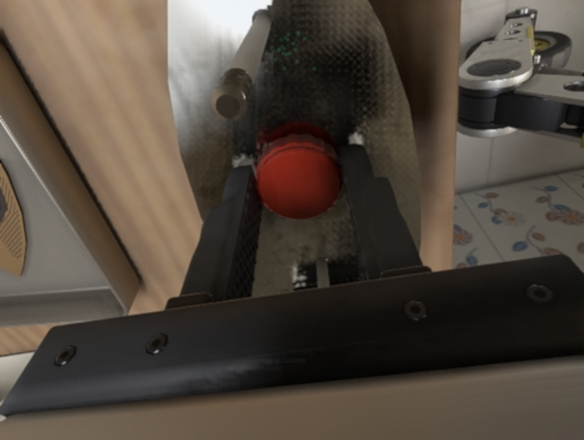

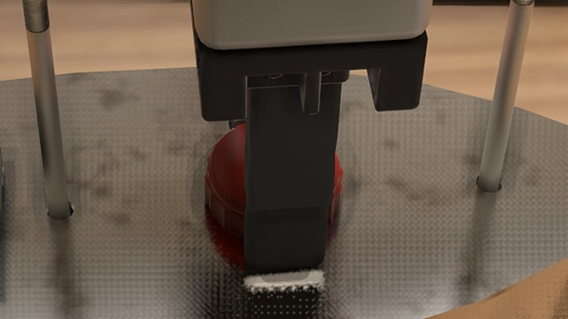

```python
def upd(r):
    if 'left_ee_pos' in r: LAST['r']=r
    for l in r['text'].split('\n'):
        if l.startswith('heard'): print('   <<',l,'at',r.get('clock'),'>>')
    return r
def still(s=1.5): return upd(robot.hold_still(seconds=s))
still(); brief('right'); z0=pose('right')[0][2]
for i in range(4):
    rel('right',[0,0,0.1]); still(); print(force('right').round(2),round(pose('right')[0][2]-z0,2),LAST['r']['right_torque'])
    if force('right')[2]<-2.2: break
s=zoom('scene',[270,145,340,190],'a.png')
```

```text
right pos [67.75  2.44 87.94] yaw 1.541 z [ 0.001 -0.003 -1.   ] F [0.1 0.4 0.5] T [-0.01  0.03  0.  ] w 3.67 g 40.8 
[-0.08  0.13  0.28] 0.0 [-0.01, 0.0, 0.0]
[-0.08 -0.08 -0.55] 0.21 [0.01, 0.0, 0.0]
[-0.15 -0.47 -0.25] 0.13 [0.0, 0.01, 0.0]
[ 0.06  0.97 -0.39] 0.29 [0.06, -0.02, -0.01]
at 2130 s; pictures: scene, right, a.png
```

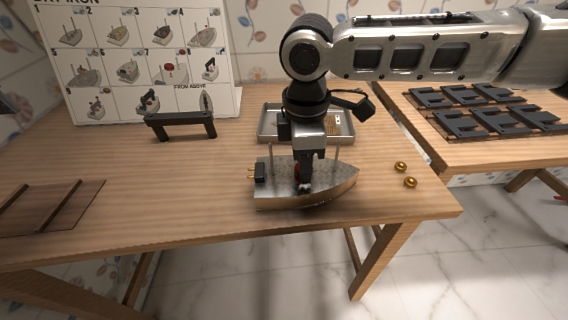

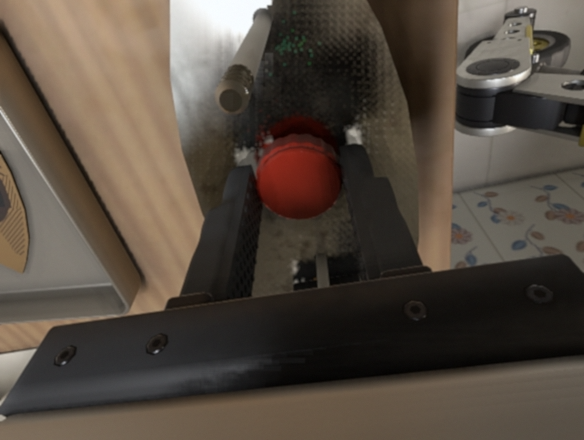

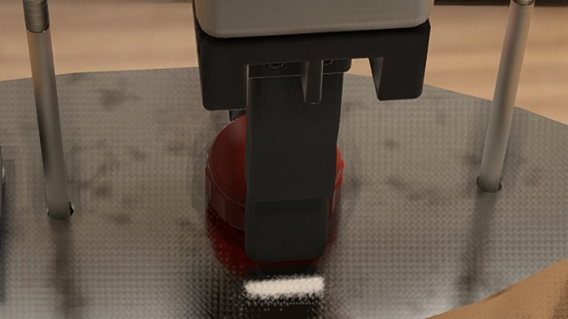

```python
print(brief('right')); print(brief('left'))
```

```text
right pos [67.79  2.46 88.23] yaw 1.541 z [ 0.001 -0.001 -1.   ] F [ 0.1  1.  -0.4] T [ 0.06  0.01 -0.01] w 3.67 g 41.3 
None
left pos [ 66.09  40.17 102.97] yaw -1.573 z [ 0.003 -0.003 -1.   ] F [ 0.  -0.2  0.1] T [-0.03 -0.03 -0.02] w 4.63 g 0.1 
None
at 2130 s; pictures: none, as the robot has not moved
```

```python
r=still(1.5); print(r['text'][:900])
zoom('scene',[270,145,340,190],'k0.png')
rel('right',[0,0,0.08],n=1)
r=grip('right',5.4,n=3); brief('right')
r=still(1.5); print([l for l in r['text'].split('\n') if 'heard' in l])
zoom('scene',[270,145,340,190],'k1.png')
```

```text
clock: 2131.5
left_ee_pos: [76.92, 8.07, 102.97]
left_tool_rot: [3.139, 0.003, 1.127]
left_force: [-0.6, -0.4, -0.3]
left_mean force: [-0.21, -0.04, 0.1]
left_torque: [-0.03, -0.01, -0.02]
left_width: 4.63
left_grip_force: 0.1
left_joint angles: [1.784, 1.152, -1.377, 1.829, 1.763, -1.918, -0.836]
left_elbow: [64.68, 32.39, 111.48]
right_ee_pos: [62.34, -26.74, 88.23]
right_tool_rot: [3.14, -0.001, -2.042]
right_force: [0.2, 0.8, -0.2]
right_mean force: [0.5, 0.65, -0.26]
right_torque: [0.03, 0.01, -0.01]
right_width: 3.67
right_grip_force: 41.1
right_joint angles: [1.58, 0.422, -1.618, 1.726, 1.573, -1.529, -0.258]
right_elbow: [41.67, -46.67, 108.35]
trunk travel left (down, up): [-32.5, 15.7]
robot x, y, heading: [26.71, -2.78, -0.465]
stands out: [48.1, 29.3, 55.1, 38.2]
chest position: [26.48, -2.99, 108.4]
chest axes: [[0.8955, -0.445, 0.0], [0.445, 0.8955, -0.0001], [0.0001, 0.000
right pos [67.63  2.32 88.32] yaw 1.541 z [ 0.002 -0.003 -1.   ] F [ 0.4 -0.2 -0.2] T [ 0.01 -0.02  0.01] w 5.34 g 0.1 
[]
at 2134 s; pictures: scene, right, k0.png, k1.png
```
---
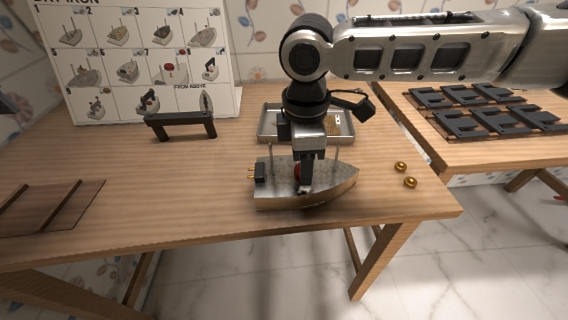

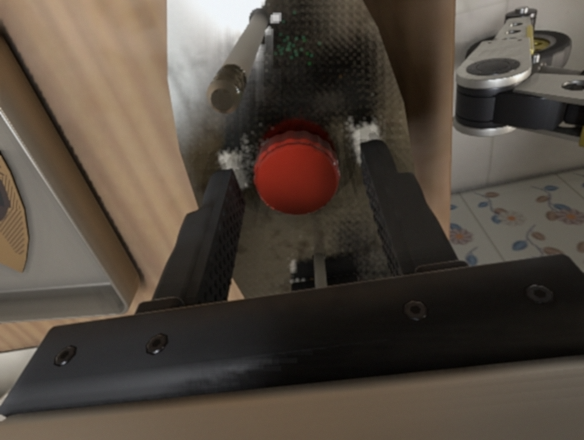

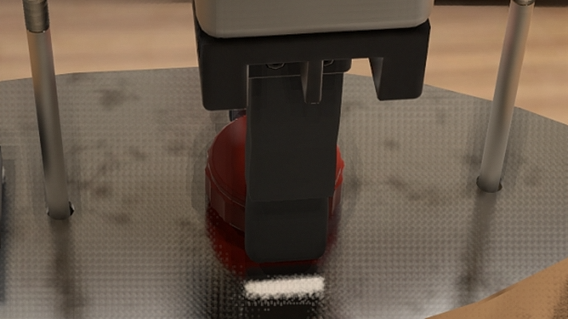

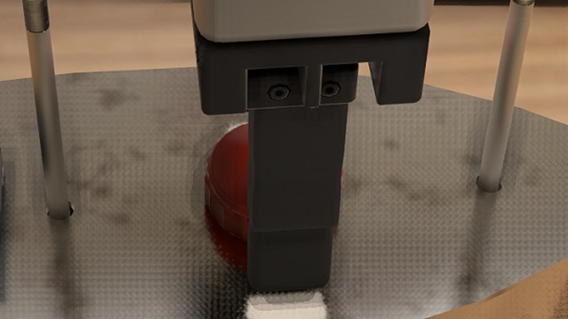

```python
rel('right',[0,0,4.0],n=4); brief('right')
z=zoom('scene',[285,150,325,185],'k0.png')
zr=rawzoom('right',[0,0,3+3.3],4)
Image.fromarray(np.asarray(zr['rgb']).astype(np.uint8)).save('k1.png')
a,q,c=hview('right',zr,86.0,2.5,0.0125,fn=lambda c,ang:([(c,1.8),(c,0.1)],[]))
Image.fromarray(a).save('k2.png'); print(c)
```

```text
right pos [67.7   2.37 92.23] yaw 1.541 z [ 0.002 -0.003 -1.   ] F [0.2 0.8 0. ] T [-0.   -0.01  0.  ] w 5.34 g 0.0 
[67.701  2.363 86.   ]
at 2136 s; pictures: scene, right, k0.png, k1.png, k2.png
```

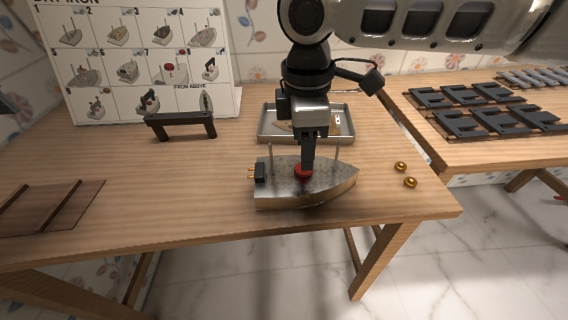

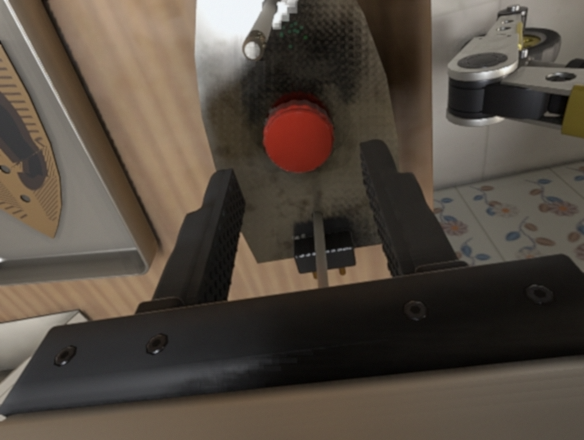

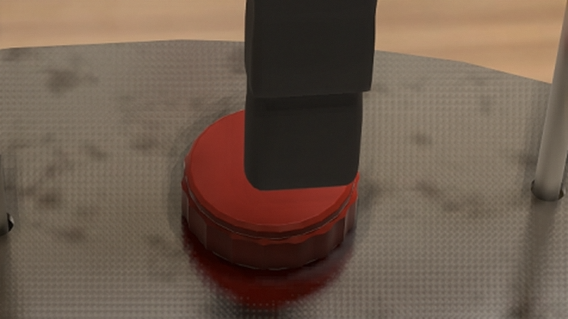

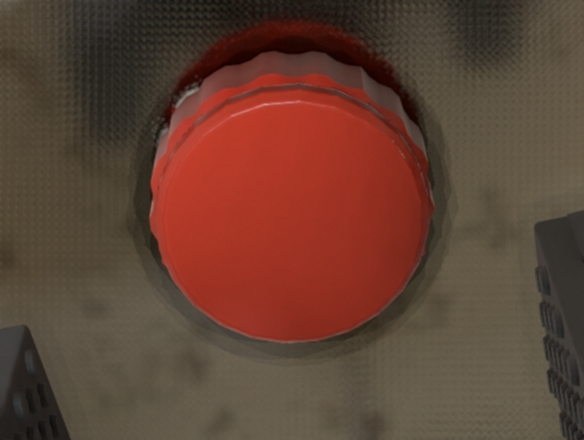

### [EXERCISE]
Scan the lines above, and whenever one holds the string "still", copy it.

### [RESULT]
def still(s=1.5): return upd(robot.hold_still(seconds=s))
still(); brief('right'); z0=pose('right')[0][2]
    rel('right',[0,0,0.1]); still(); print(force('right').round(2),round(pose('right')[0][2]-z0,2),LAST['r']['right_torque'])
r=still(1.5); print(r['text'][:900])
r=still(1.5); print([l for l in r['text'].split('\n') if 'heard' in l])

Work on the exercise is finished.